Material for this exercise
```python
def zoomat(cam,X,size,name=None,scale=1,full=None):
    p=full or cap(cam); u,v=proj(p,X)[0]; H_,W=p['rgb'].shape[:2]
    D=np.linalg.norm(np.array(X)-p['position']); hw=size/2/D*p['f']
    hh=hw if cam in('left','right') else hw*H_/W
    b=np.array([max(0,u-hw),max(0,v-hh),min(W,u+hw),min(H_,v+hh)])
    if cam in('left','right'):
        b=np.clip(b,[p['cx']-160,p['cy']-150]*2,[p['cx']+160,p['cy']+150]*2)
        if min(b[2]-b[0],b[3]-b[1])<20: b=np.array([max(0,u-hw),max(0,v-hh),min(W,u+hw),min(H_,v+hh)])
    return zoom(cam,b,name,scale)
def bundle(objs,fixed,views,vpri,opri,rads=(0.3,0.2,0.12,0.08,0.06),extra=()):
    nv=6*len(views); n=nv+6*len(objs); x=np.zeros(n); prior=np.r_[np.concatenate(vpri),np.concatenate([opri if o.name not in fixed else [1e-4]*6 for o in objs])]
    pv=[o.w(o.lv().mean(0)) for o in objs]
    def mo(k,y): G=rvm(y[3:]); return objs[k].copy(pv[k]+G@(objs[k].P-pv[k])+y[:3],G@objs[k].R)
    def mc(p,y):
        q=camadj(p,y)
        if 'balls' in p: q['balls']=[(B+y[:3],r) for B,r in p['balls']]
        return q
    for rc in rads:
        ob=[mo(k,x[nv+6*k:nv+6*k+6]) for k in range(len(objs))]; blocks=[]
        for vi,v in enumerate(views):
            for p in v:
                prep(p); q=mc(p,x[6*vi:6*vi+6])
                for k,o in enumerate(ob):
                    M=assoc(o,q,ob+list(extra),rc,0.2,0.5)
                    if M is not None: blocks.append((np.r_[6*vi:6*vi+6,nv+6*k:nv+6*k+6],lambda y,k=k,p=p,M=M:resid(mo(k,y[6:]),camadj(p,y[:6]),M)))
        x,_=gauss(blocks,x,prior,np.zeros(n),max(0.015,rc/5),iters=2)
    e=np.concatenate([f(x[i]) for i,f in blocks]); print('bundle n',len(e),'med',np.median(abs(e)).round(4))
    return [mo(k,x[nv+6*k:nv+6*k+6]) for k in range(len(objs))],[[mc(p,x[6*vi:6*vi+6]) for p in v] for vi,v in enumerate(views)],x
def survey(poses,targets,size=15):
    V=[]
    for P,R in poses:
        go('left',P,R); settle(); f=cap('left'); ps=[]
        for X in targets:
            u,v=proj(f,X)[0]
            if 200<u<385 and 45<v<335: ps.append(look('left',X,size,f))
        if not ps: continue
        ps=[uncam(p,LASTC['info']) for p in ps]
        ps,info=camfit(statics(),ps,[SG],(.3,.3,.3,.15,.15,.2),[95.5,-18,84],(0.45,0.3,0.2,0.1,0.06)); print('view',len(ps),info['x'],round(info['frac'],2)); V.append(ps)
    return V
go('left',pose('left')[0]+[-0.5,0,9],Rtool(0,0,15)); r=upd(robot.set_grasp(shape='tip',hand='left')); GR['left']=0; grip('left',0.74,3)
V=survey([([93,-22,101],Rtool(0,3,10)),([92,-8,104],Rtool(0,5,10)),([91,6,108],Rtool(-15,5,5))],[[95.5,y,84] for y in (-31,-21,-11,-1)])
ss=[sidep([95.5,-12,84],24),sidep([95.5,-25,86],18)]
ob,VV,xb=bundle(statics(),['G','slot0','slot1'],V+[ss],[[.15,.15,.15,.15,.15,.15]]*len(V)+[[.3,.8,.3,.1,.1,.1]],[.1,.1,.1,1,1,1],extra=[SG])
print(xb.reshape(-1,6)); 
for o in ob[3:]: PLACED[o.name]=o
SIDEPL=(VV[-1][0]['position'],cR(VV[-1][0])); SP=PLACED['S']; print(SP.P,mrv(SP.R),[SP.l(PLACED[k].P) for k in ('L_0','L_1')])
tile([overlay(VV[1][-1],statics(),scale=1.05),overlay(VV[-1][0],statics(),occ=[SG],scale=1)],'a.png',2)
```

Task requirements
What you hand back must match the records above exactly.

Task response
```python
def zoomat(cam,X,size,name=None,scale=1,full=None):
    p=full or cap(cam); u,v=proj(p,X)[0]; H_,W=p['rgb'].shape[:2]
    D=np.linalg.norm(np.array(X)-p['position']); hw=size/2/D*p['f']
    hh=hw if cam in('left','right') else hw*H_/W
    b=np.array([max(0,u-hw),max(0,v-hh),min(W,u+hw),min(H_,v+hh)])
    if cam in('left','right'):
        b=np.clip(b,[p['cx']-160,p['cy']-150]*2,[p['cx']+160,p['cy']+150]*2)
        if min(b[2]-b[0],b[3]-b[1])<20: b=np.array([max(0,u-hw),max(0,v-hh),min(W,u+hw),min(H_,v+hh)])
    return zoom(cam,b,name,scale)
def bundle(objs,fixed,views,vpri,opri,rads=(0.3,0.2,0.12,0.08,0.06),extra=()):
    nv=6*len(views); n=nv+6*len(objs); x=np.zeros(n); prior=np.r_[np.concatenate(vpri),np.concatenate([opri if o.name not in fixed else [1e-4]*6 for o in objs])]
    pv=[o.w(o.lv().mean(0)) for o in objs]
    def mo(k,y): G=rvm(y[3:]); return objs[k].copy(pv[k]+G@(objs[k].P-pv[k])+y[:3],G@objs[k].R)
    def mc(p,y):
        q=camadj(p,y)
        if 'balls' in p: q['balls']=[(B+y[:3],r) for B,r in p['balls']]
        return q
    for rc in rads:
        ob=[mo(k,x[nv+6*k:nv+6*k+6]) for k in range(len(objs))]; blocks=[]
        for vi,v in enumerate(views):
            for p in v:
                prep(p); q=mc(p,x[6*vi:6*vi+6])
                for k,o in enumerate(ob):
                    M=assoc(o,q,ob+list(extra),rc,0.2,0.5)
                    if M is not None: blocks.append((np.r_[6*vi:6*vi+6,nv+6*k:nv+6*k+6],lambda y,k=k,p=p,M=M:resid(mo(k,y[6:]),camadj(p,y[:6]),M)))
        x,_=gauss(blocks,x,prior,np.zeros(n),max(0.015,rc/5),iters=2)
    e=np.concatenate([f(x[i]) for i,f in blocks]); print('bundle n',len(e),'med',np.median(abs(e)).round(4))
    return [mo(k,x[nv+6*k:nv+6*k+6]) for k in range(len(objs))],[[mc(p,x[6*vi:6*vi+6]) for p in v] for vi,v in enumerate(views)],x
def survey(poses,targets,size=15):
    V=[]
    for P,R in poses:
        go('left',P,R); settle(); f=cap('left'); ps=[]
        for X in targets:
            u,v=proj(f,X)[0]
            if 200<u<385 and 45<v<335: ps.append(look('left',X,size,f))
        if not ps: continue
        ps=[uncam(p,LASTC['info']) for p in ps]
        ps,info=camfit(statics(),ps,[SG],(.3,.3,.3,.15,.15,.2),[95.5,-18,84],(0.45,0.3,0.2,0.1,0.06)); print('view',len(ps),info['x'],round(info['frac'],2)); V.append(ps)
    return V
go('left',pose('left')[0]+[-0.5,0,9],Rtool(0,0,15)); r=upd(robot.set_grasp(shape='tip',hand='left')); GR['left']=0; grip('left',0.74,3)
V=survey([([93,-22,101],Rtool(0,3,10)),([92,-8,104],Rtool(0,5,10)),([91,6,108],Rtool(-15,5,5))],[[95.5,y,84] for y in (-31,-21,-11,-1)])
ss=[sidep([95.5,-12,84],24),sidep([95.5,-25,86],18)]
ob,VV,xb=bundle(statics(),['G','slot0','slot1'],V+[ss],[[.15,.15,.15,.15,.15,.15]]*len(V)+[[.3,.8,.3,.1,.1,.1]],[.1,.1,.1,1,1,1],extra=[SG])
print(xb.reshape(-1,6)); 
for o in ob[3:]: PLACED[o.name]=o
SIDEPL=(VV[-1][0]['position'],cR(VV[-1][0])); SP=PLACED['S']; print(SP.P,mrv(SP.R),[SP.l(PLACED[k].P) for k in ('L_0','L_1')])
tile([overlay(VV[1][-1],statics(),scale=1.05),overlay(VV[-1][0],statics(),occ=[SG],scale=1)],'a.png',2)
```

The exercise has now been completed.